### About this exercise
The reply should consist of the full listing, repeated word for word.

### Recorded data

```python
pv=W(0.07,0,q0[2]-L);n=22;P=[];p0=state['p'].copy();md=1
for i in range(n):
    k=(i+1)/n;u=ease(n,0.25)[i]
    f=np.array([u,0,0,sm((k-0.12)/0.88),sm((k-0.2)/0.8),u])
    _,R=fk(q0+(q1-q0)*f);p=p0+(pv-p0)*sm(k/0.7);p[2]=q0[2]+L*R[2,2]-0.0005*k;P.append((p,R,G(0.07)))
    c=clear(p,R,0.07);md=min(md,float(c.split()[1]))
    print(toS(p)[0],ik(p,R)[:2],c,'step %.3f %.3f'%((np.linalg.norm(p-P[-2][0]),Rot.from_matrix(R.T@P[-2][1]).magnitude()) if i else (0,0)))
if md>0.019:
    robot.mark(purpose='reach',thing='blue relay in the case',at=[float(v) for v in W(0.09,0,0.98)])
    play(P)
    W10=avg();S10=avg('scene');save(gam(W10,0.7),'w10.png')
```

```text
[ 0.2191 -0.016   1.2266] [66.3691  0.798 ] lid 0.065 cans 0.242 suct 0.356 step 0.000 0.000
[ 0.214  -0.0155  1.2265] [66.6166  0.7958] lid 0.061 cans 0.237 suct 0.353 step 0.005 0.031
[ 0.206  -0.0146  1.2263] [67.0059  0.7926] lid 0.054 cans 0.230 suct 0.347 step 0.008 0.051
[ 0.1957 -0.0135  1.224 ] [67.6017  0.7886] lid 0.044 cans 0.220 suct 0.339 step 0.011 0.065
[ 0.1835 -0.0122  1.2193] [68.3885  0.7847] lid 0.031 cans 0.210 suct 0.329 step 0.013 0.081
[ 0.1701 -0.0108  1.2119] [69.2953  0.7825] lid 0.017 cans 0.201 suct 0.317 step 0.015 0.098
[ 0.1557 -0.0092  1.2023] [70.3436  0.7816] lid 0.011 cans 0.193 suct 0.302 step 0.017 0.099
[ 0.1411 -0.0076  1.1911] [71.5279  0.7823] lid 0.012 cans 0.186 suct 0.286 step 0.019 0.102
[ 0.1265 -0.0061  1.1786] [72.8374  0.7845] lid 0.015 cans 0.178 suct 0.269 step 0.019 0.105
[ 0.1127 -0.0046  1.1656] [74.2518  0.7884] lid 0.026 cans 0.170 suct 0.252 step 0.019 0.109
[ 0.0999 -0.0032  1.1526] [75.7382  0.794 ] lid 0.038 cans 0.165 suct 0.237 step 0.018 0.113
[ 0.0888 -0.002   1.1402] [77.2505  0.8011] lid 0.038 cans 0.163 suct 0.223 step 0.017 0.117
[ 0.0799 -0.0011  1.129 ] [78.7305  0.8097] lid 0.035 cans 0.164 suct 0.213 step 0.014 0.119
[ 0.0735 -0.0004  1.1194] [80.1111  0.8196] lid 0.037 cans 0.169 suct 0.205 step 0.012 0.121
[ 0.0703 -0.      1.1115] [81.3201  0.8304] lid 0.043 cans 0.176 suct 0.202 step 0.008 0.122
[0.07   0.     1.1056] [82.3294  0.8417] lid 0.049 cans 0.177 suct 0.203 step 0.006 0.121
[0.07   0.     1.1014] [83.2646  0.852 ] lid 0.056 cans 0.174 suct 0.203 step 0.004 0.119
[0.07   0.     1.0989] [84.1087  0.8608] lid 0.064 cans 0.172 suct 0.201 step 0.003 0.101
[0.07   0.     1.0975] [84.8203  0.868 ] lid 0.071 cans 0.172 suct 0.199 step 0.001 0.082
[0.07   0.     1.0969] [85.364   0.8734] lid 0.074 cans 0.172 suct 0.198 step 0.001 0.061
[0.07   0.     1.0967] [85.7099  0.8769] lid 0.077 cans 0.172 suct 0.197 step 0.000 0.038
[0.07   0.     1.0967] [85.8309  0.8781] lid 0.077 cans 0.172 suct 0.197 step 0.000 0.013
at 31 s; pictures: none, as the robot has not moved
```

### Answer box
```python
pv=W(0.07,0,q0[2]-L);n=22;P=[];p0=state['p'].copy();md=1
for i in range(n):
    k=(i+1)/n;u=ease(n,0.25)[i]
    f=np.array([u,0,0,sm((k-0.12)/0.88),sm((k-0.2)/0.8),u])
    _,R=fk(q0+(q1-q0)*f);p=p0+(pv-p0)*sm(k/0.7);p[2]=q0[2]+L*R[2,2]-0.0005*k;P.append((p,R,G(0.07)))
    c=clear(p,R,0.07);md=min(md,float(c.split()[1]))
    print(toS(p)[0],ik(p,R)[:2],c,'step %.3f %.3f'%((np.linalg.norm(p-P[-2][0]),Rot.from_matrix(R.T@P[-2][1]).magnitude()) if i else (0,0)))
if md>0.019:
    robot.mark(purpose='reach',thing='blue relay in the case',at=[float(v) for v in W(0.09,0,0.98)])
    play(P)
    W10=avg();S10=avg('scene');save(gam(W10,0.7),'w10.png')
```

```text
[ 0.2191 -0.016   1.2266] [66.3691  0.798 ] lid 0.065 cans 0.242 suct 0.356 step 0.000 0.000
[ 0.214  -0.0155  1.2265] [66.6166  0.7958] lid 0.061 cans 0.237 suct 0.353 step 0.005 0.031
[ 0.206  -0.0146  1.2263] [67.0059  0.7926] lid 0.054 cans 0.230 suct 0.347 step 0.008 0.051
[ 0.1957 -0.0135  1.224 ] [67.6017  0.7886] lid 0.044 cans 0.220 suct 0.339 step 0.011 0.065
[ 0.1835 -0.0122  1.2193] [68.3885  0.7847] lid 0.031 cans 0.210 suct 0.329 step 0.013 0.081
[ 0.1701 -0.0108  1.2119] [69.2953  0.7825] lid 0.017 cans 0.201 suct 0.317 step 0.015 0.098
[ 0.1557 -0.0092  1.2023] [70.3436  0.7816] lid 0.011 cans 0.193 suct 0.302 step 0.017 0.099
[ 0.1411 -0.0076  1.1911] [71.5279  0.7823] lid 0.012 cans 0.186 suct 0.286 step 0.019 0.102
[ 0.1265 -0.0061  1.1786] [72.8374  0.7845] lid 0.015 cans 0.178 suct 0.269 step 0.019 0.105
[ 0.1127 -0.0046  1.1656] [74.2518  0.7884] lid 0.026 cans 0.170 suct 0.252 step 0.019 0.109
[ 0.0999 -0.0032  1.1526] [75.7382  0.794 ] lid 0.038 cans 0.165 suct 0.237 step 0.018 0.113
[ 0.0888 -0.002   1.1402] [77.2505  0.8011] lid 0.038 cans 0.163 suct 0.223 step 0.017 0.117
[ 0.0799 -0.0011  1.129 ] [78.7305  0.8097] lid 0.035 cans 0.164 suct 0.213 step 0.014 0.119
[ 0.0735 -0.0004  1.1194] [80.1111  0.8196] lid 0.037 cans 0.169 suct 0.205 step 0.012 0.121
[ 0.0703 -0.      1.1115] [81.3201  0.8304] lid 0.043 cans 0.176 suct 0.202 step 0.008 0.122
[0.07   0.     1.1056] [82.3294  0.8417] lid 0.049 cans 0.177 suct 0.203 step 0.006 0.121
[0.07   0.     1.1014] [83.2646  0.852 ] lid 0.056 cans 0.174 suct 0.203 step 0.004 0.119
[0.07   0.     1.0989] [84.1087  0.8608] lid 0.064 cans 0.172 suct 0.201 step 0.003 0.101
[0.07   0.     1.0975] [84.8203  0.868 ] lid 0.071 cans 0.172 suct 0.199 step 0.001 0.082
[0.07   0.     1.0969] [85.364   0.8734] lid 0.074 cans 0.172 suct 0.198 step 0.001 0.061
[0.07   0.     1.0967] [85.7099  0.8769] lid 0.077 cans 0.172 suct 0.197 step 0.000 0.038
[0.07   0.     1.0967] [85.8309  0.8781] lid 0.077 cans 0.172 suct 0.197 step 0.000 0.013
at 31 s; pictures: none, as the robot has not moved
```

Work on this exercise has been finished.